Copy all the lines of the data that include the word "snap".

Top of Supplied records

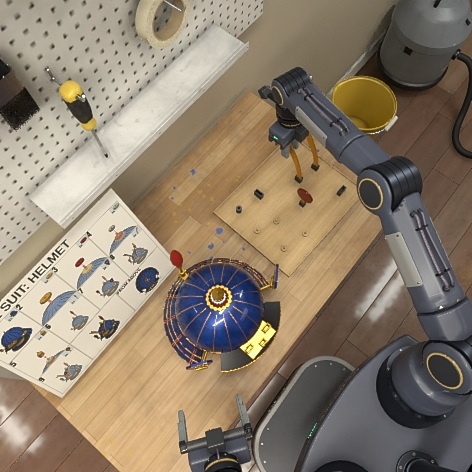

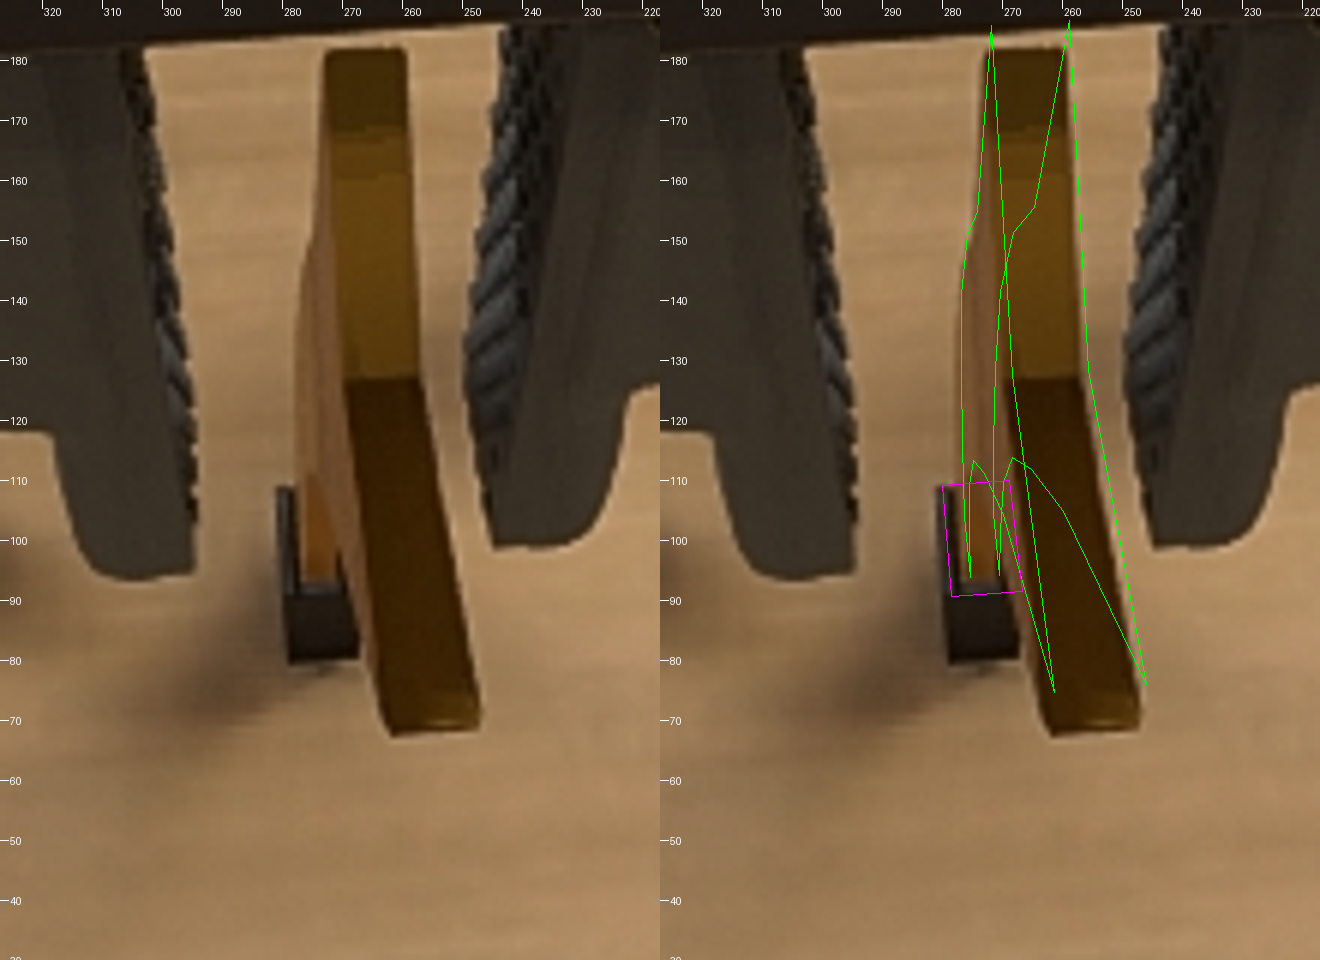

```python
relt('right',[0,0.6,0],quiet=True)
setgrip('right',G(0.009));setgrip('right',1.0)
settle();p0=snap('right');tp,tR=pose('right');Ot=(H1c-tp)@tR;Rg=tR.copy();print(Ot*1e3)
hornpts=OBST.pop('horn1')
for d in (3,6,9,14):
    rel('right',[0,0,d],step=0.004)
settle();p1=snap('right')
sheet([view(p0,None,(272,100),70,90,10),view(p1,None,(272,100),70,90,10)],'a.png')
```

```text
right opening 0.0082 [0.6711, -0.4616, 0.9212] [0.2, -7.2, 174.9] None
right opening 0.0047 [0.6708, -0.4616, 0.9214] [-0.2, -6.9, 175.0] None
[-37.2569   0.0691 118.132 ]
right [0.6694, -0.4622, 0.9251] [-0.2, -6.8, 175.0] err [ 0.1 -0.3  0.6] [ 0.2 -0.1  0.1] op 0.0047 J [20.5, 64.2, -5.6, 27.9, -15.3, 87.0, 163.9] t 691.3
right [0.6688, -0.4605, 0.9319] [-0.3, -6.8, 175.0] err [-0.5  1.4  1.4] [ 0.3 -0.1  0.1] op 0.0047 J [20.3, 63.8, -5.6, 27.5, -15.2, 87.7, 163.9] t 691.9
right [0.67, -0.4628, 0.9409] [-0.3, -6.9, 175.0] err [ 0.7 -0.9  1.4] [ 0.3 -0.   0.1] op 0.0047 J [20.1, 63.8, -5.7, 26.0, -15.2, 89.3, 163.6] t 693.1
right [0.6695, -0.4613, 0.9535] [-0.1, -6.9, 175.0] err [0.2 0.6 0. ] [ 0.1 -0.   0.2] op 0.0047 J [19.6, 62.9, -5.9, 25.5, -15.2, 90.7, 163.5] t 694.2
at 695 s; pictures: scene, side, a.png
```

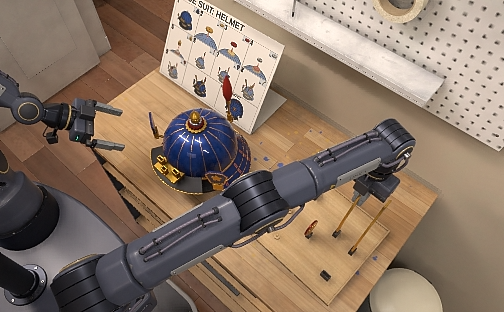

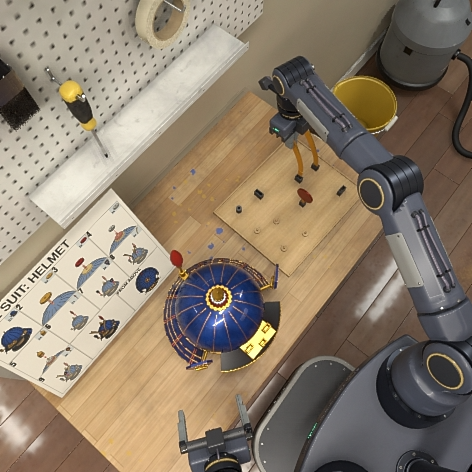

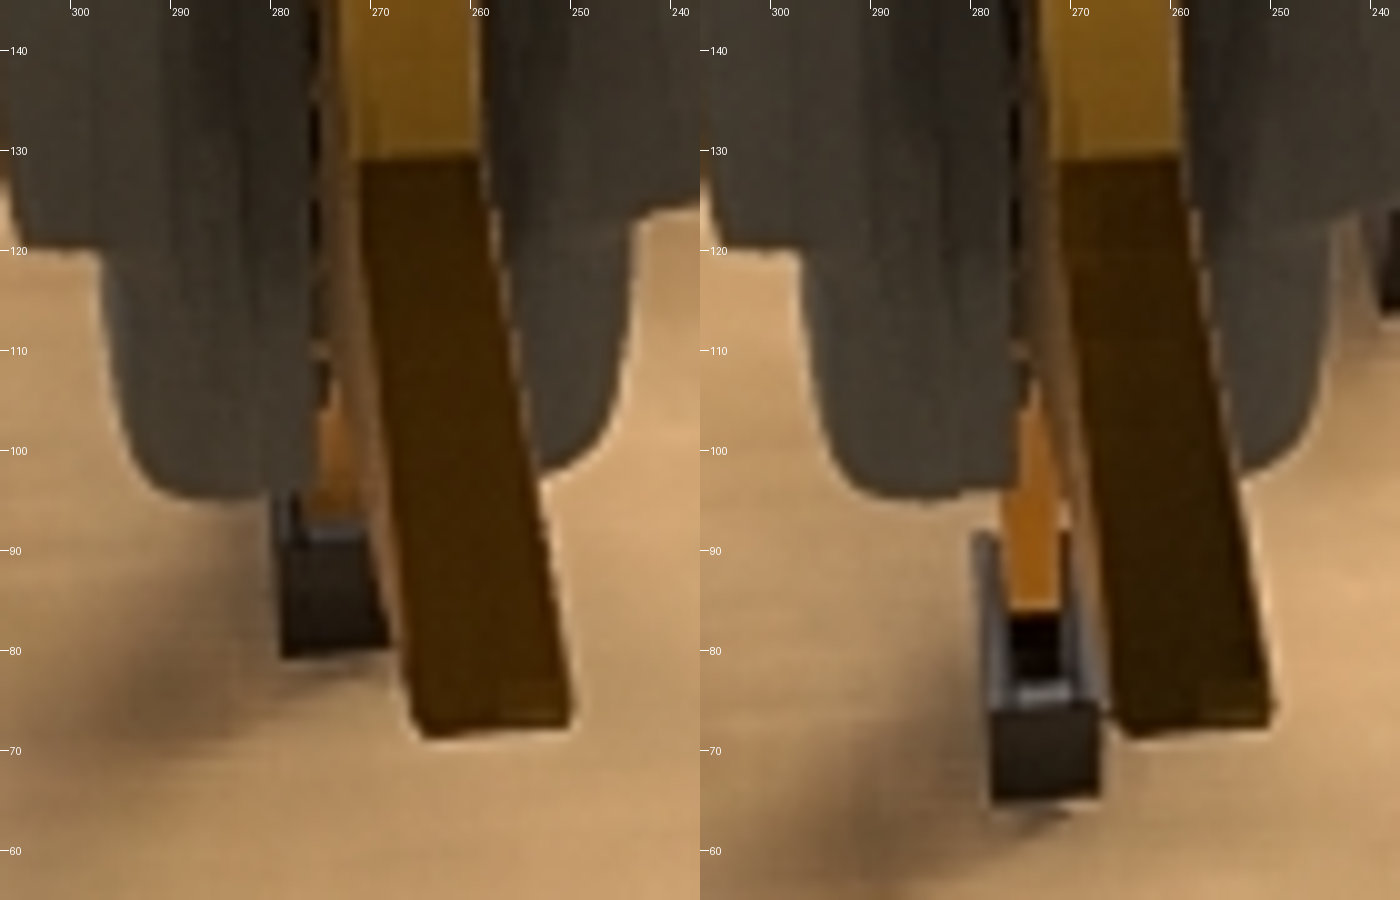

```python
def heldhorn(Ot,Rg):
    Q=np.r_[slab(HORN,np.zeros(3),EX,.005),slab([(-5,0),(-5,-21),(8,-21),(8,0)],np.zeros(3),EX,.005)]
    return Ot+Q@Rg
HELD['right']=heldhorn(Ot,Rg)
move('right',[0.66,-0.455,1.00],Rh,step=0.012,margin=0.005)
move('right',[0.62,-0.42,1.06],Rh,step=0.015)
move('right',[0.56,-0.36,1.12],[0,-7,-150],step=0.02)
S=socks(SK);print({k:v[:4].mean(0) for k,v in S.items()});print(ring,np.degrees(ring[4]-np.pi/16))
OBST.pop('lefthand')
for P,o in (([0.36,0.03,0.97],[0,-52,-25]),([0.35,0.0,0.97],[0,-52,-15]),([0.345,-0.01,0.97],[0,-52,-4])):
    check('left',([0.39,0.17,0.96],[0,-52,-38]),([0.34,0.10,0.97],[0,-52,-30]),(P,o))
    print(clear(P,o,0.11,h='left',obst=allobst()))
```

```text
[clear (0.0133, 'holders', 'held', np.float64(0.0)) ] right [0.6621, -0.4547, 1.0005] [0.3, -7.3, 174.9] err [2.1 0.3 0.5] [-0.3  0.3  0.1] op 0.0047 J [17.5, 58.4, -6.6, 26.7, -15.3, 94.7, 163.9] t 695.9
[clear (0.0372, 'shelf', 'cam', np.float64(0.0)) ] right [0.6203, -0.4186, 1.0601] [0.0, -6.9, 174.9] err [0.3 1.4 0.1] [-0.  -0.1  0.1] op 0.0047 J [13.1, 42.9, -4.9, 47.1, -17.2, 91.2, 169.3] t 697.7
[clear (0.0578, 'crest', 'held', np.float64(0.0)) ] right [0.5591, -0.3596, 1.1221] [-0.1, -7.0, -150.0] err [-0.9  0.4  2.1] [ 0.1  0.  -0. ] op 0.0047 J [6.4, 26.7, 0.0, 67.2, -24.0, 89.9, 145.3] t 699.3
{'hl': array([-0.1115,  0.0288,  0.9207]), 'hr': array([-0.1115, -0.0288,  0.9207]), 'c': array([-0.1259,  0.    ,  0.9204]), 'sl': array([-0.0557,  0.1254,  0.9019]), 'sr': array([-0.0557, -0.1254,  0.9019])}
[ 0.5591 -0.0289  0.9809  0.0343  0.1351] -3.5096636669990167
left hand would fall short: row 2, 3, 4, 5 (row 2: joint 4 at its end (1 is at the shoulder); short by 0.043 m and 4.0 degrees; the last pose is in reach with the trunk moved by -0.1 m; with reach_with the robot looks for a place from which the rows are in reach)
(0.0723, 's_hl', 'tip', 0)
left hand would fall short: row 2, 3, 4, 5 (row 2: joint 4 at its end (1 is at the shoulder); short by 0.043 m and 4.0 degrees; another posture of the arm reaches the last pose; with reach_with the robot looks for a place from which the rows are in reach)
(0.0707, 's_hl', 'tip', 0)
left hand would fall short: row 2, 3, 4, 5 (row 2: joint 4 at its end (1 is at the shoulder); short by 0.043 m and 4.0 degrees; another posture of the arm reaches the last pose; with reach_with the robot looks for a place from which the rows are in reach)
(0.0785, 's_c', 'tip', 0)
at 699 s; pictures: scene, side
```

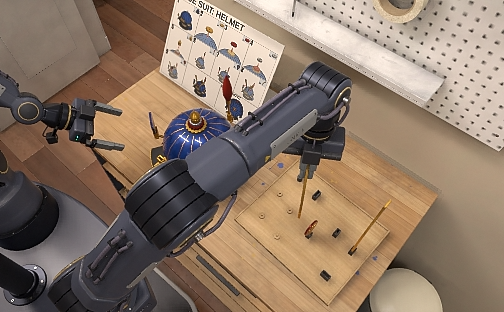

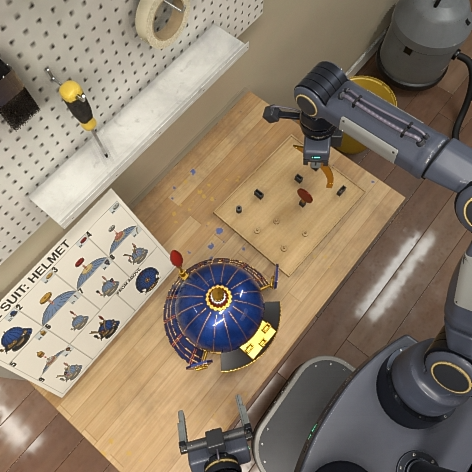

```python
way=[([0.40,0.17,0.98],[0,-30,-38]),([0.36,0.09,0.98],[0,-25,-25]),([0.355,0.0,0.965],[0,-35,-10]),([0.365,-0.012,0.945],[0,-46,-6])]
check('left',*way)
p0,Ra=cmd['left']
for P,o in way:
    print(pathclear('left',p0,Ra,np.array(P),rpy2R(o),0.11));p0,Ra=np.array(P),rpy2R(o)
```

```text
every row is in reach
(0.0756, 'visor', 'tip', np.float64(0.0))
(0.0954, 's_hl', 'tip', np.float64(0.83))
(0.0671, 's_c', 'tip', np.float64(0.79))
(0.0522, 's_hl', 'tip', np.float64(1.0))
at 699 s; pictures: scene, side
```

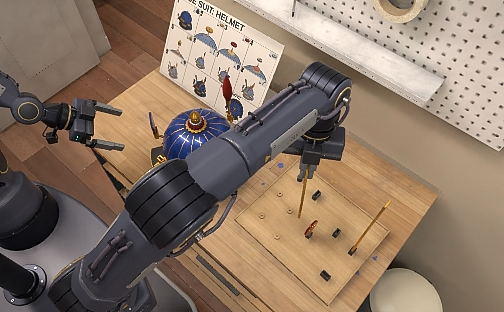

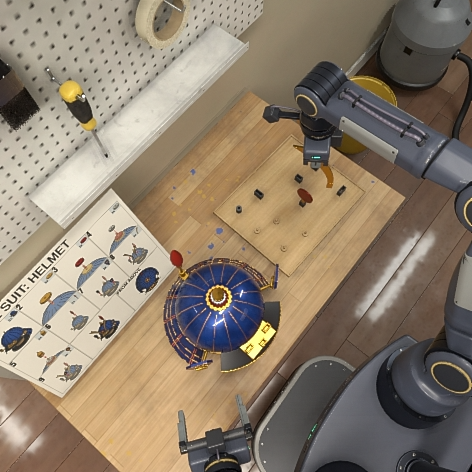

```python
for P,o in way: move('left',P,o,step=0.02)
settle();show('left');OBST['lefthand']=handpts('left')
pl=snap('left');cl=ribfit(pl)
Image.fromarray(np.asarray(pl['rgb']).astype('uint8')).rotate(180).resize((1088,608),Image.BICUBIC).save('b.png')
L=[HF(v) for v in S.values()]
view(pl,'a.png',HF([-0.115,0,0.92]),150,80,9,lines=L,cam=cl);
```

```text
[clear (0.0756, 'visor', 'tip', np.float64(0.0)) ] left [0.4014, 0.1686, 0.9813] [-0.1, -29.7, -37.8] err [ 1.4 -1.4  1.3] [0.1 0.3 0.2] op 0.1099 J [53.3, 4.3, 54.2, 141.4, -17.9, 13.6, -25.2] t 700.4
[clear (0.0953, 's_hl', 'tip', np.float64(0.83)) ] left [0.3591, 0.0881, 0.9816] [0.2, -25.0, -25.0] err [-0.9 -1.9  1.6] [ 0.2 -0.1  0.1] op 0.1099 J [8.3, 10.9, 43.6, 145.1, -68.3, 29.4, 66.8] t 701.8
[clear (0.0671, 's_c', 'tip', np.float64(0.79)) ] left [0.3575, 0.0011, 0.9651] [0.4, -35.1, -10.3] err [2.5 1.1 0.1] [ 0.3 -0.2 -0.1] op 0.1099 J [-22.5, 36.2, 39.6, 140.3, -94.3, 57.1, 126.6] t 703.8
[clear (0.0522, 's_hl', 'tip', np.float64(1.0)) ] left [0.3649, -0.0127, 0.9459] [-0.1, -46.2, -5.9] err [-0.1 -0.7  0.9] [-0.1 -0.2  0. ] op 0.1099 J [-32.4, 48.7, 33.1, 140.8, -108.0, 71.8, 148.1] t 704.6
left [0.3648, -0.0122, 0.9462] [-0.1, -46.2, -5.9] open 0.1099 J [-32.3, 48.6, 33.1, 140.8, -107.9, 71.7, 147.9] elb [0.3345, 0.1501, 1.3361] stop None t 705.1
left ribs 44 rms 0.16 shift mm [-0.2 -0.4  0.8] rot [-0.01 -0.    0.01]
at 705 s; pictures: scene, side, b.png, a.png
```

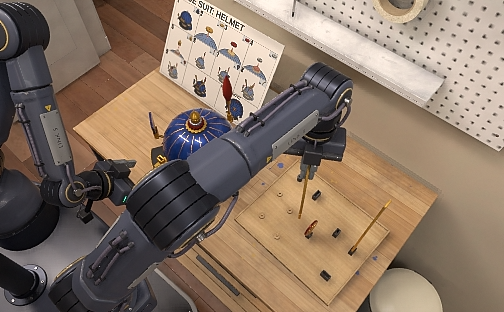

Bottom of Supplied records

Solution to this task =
settle();p0=snap('right');tp,tR=pose('right');Ot=(H1c-tp)@tR;Rg=tR.copy();print(Ot*1e3)
settle();p1=snap('right')
pl=snap('left');cl=ribfit(pl)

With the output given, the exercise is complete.